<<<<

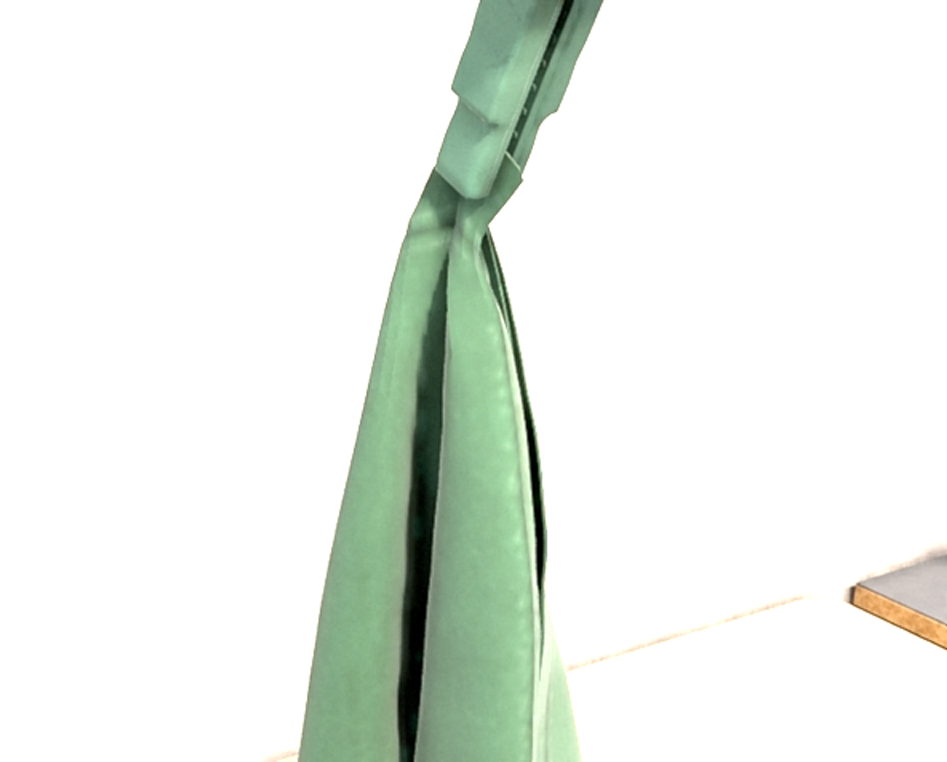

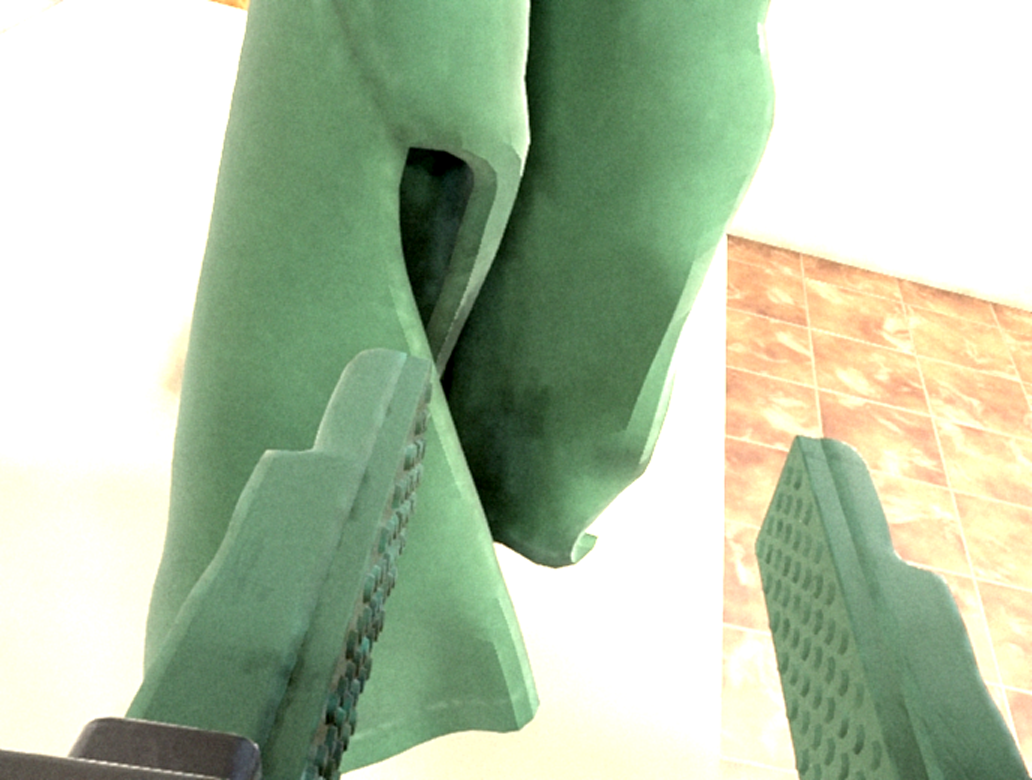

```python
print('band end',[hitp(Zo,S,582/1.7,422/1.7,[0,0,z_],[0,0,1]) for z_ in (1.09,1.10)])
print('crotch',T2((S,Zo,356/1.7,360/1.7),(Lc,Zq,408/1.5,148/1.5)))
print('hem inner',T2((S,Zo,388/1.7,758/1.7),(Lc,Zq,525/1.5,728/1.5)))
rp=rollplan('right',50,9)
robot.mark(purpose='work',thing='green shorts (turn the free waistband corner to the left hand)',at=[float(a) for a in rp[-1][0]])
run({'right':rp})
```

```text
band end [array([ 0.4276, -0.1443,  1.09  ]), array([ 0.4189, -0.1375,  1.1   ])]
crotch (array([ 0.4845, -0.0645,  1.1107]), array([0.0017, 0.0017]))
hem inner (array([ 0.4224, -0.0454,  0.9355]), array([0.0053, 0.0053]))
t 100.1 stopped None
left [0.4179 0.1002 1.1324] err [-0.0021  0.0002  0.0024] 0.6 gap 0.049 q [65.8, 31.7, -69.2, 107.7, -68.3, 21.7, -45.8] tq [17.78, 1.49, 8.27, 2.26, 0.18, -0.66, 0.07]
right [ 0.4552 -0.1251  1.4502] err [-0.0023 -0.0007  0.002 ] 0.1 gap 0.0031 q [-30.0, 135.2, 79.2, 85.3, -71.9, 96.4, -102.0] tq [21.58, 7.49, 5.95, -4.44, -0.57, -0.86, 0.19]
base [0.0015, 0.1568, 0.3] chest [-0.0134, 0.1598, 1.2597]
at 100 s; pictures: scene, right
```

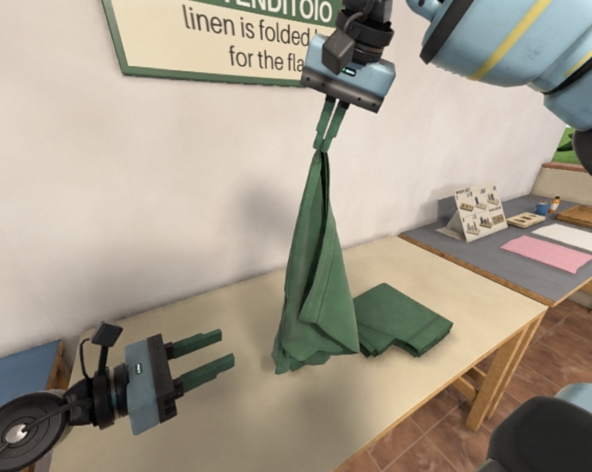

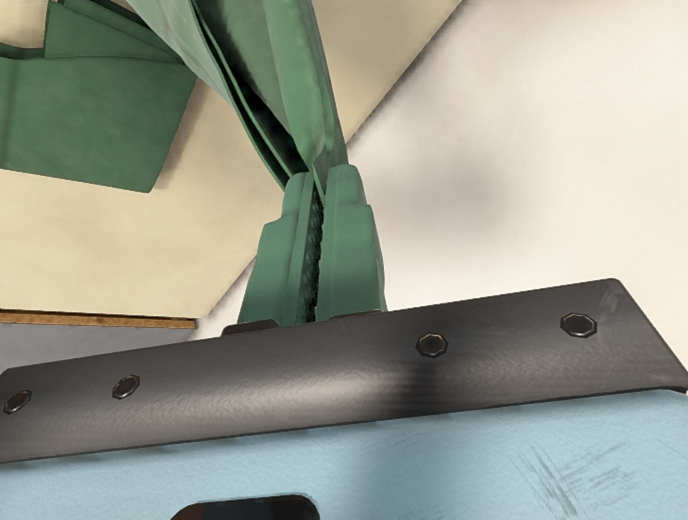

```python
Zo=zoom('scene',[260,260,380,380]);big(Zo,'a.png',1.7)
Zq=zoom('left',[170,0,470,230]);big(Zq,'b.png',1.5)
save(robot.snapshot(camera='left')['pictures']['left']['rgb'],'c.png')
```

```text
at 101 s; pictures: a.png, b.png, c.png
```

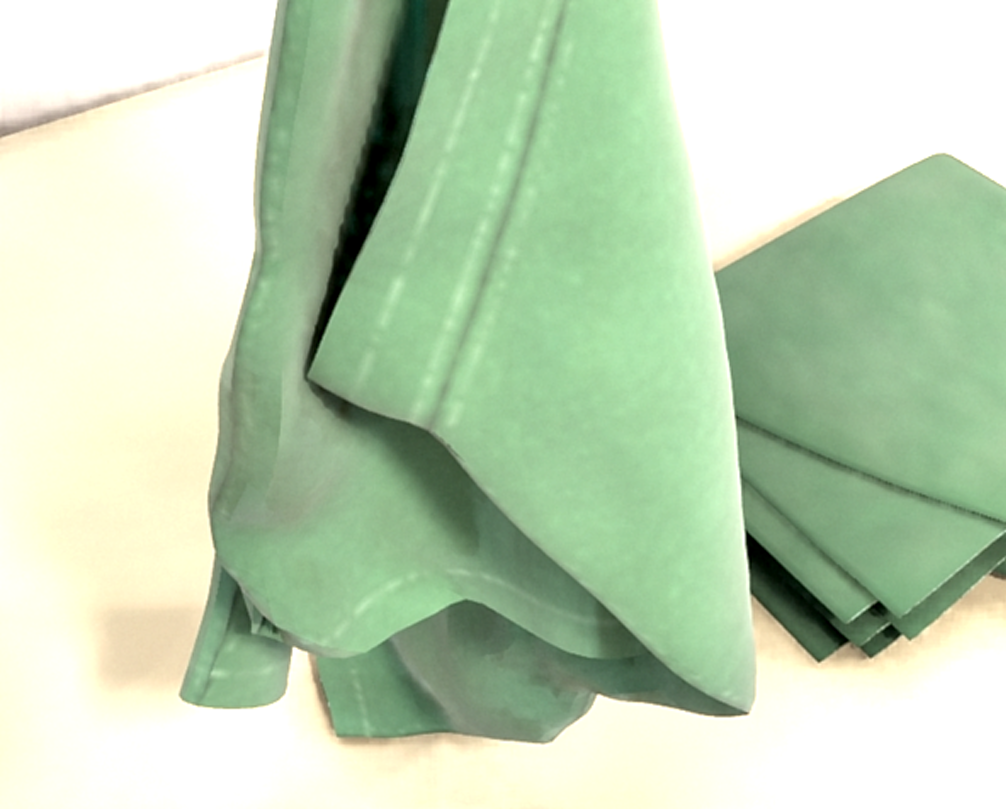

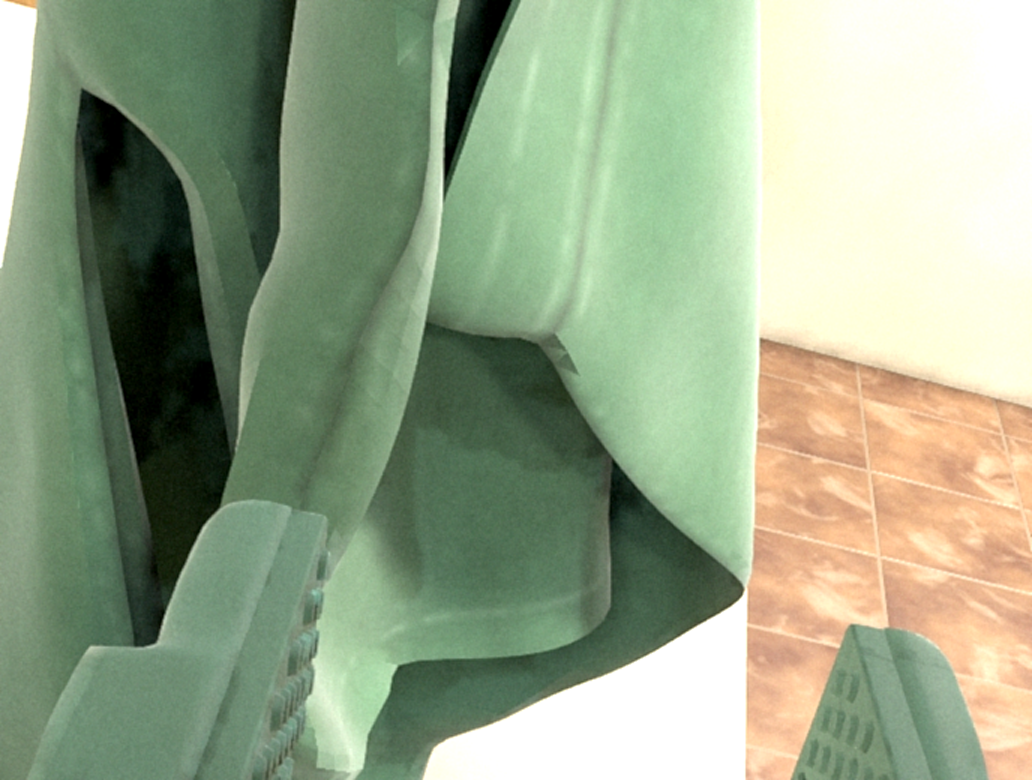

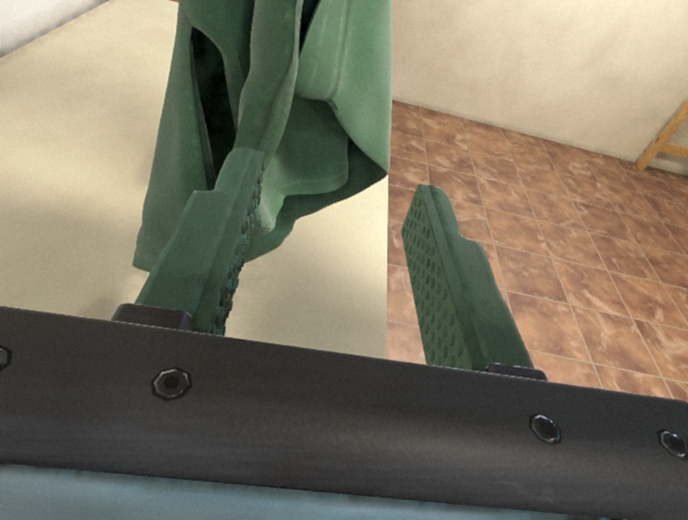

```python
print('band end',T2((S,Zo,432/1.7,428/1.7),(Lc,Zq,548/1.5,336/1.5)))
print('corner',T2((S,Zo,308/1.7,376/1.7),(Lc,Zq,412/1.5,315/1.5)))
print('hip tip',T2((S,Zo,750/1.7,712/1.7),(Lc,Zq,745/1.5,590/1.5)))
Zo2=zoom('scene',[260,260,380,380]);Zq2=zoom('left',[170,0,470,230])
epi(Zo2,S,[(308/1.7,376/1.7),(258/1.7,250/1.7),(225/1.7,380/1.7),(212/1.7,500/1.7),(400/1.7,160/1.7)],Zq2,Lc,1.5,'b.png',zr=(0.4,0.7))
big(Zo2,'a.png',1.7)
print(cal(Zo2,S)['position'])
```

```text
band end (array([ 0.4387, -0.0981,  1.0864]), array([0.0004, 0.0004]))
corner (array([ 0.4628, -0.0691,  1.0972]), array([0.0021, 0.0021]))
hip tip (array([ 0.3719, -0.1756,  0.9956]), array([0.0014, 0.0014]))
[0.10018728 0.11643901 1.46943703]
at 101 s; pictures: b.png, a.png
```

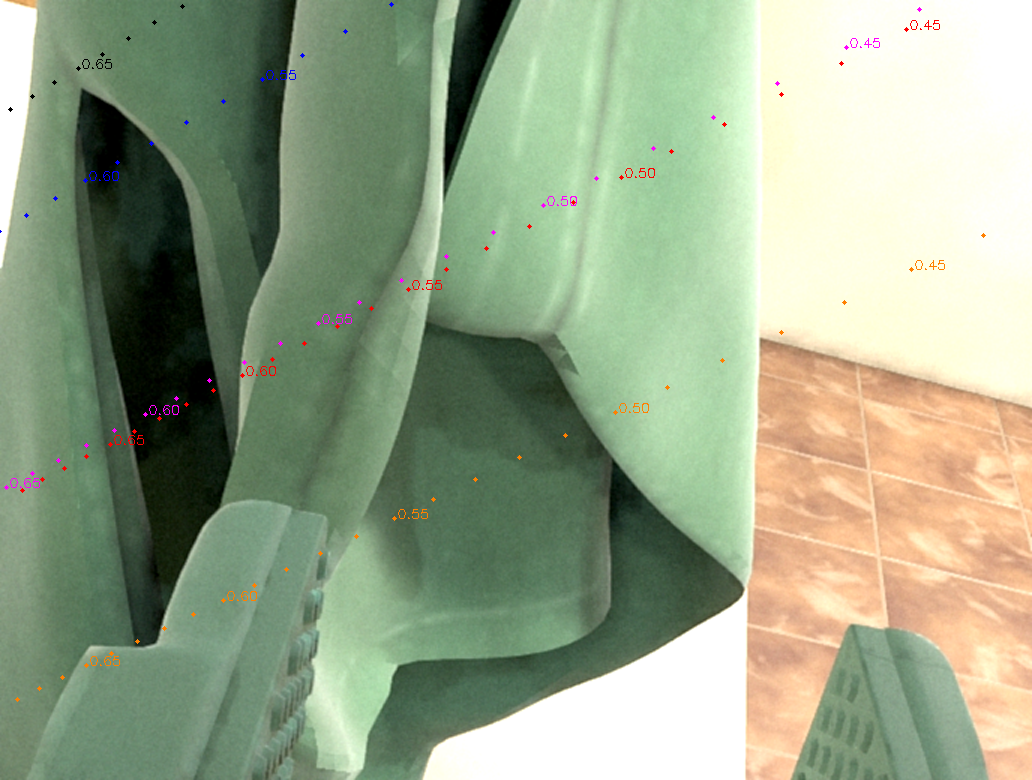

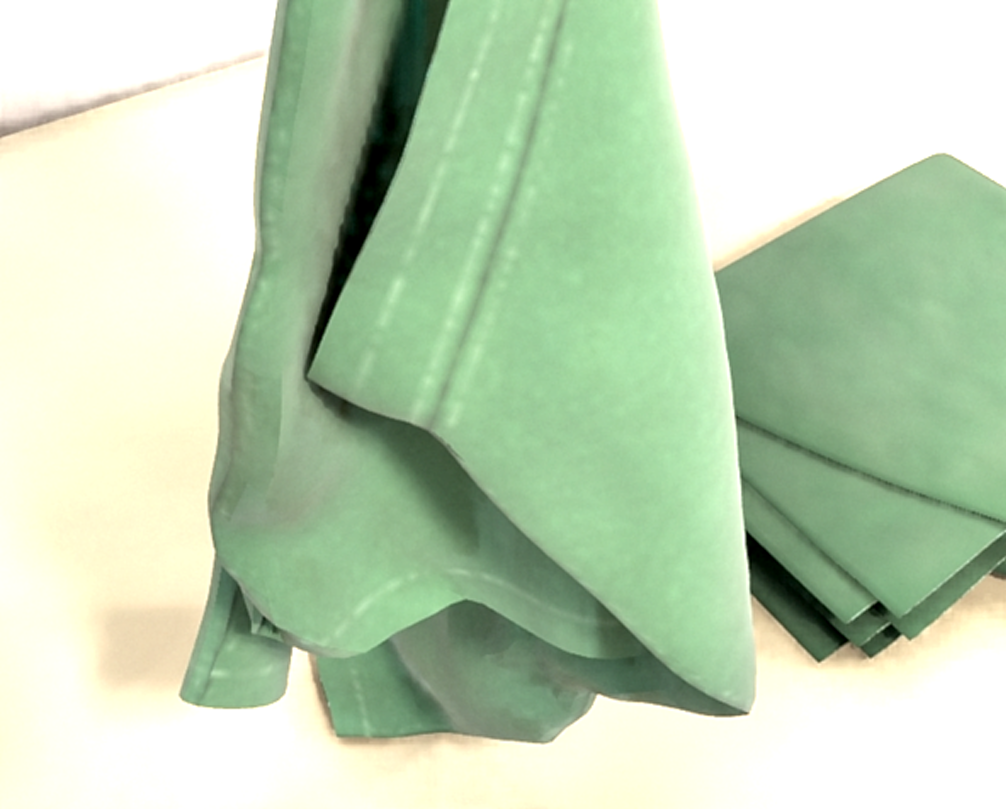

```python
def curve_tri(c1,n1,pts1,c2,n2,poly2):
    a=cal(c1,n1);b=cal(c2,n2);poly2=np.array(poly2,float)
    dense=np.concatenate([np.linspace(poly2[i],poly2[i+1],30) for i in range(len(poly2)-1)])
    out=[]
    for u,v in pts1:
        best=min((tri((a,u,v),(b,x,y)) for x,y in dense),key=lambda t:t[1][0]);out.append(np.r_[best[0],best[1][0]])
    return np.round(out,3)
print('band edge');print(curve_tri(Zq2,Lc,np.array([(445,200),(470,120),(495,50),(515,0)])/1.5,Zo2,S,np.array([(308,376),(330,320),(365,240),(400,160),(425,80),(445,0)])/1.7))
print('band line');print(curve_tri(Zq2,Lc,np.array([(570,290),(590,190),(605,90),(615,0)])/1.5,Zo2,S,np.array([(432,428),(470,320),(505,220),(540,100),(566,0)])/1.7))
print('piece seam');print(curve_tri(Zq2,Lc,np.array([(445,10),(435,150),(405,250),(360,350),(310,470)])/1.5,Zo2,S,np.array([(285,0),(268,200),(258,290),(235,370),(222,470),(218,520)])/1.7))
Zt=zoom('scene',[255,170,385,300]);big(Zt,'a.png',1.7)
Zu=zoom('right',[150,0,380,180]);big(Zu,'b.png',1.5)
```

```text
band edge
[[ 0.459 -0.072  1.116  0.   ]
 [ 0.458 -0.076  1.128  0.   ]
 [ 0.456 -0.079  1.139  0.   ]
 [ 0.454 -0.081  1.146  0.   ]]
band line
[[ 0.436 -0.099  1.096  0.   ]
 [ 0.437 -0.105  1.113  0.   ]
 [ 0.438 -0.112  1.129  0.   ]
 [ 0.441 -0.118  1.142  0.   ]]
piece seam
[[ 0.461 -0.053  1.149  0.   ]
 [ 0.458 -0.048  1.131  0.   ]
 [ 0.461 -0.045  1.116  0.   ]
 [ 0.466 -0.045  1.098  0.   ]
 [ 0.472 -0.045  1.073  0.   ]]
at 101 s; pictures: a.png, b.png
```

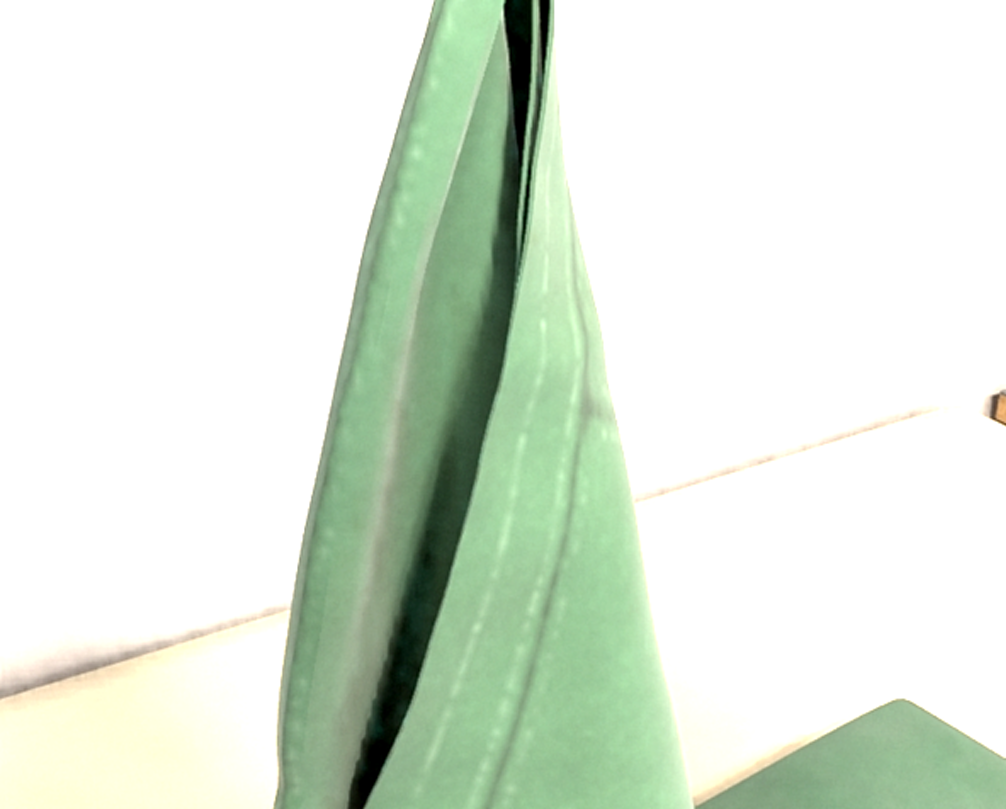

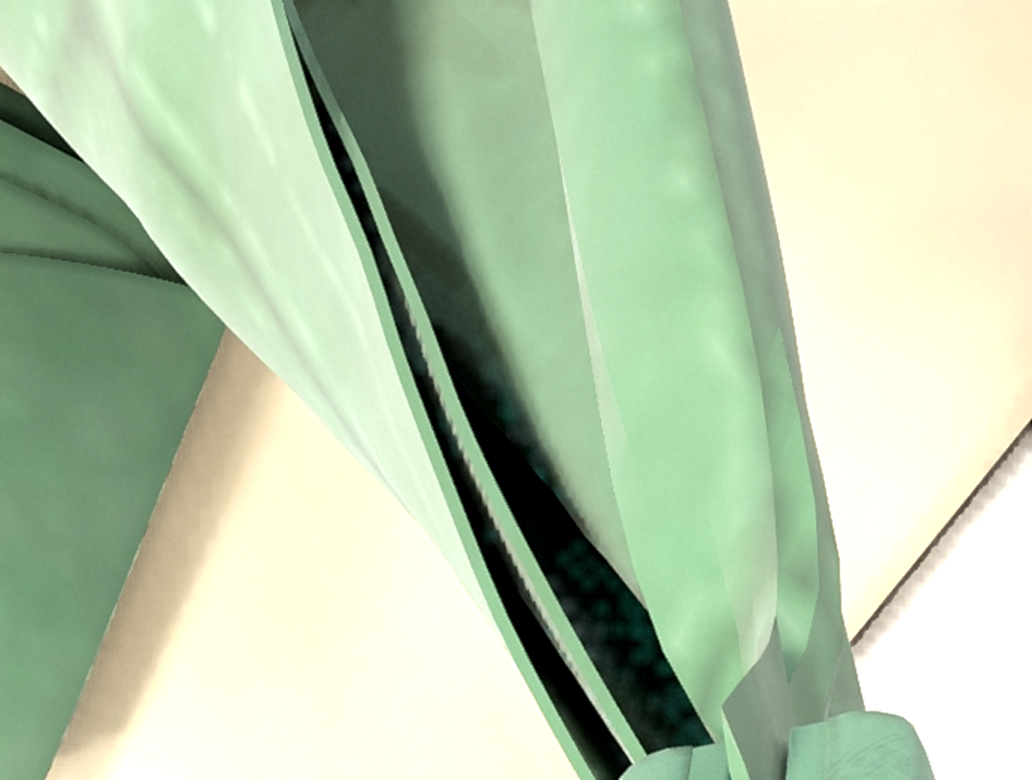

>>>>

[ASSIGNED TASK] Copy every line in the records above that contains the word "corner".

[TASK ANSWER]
robot.mark(purpose='work',thing='green shorts (turn the free waistband corner to the left hand)',at=[float(a) for a in rp[-1][0]])
print('corner',T2((S,Zo,308/1.7,376/1.7),(Lc,Zq,412/1.5,315/1.5)))
corner (array([ 0.4628, -0.0691,  1.0972]), array([0.0021, 0.0021]))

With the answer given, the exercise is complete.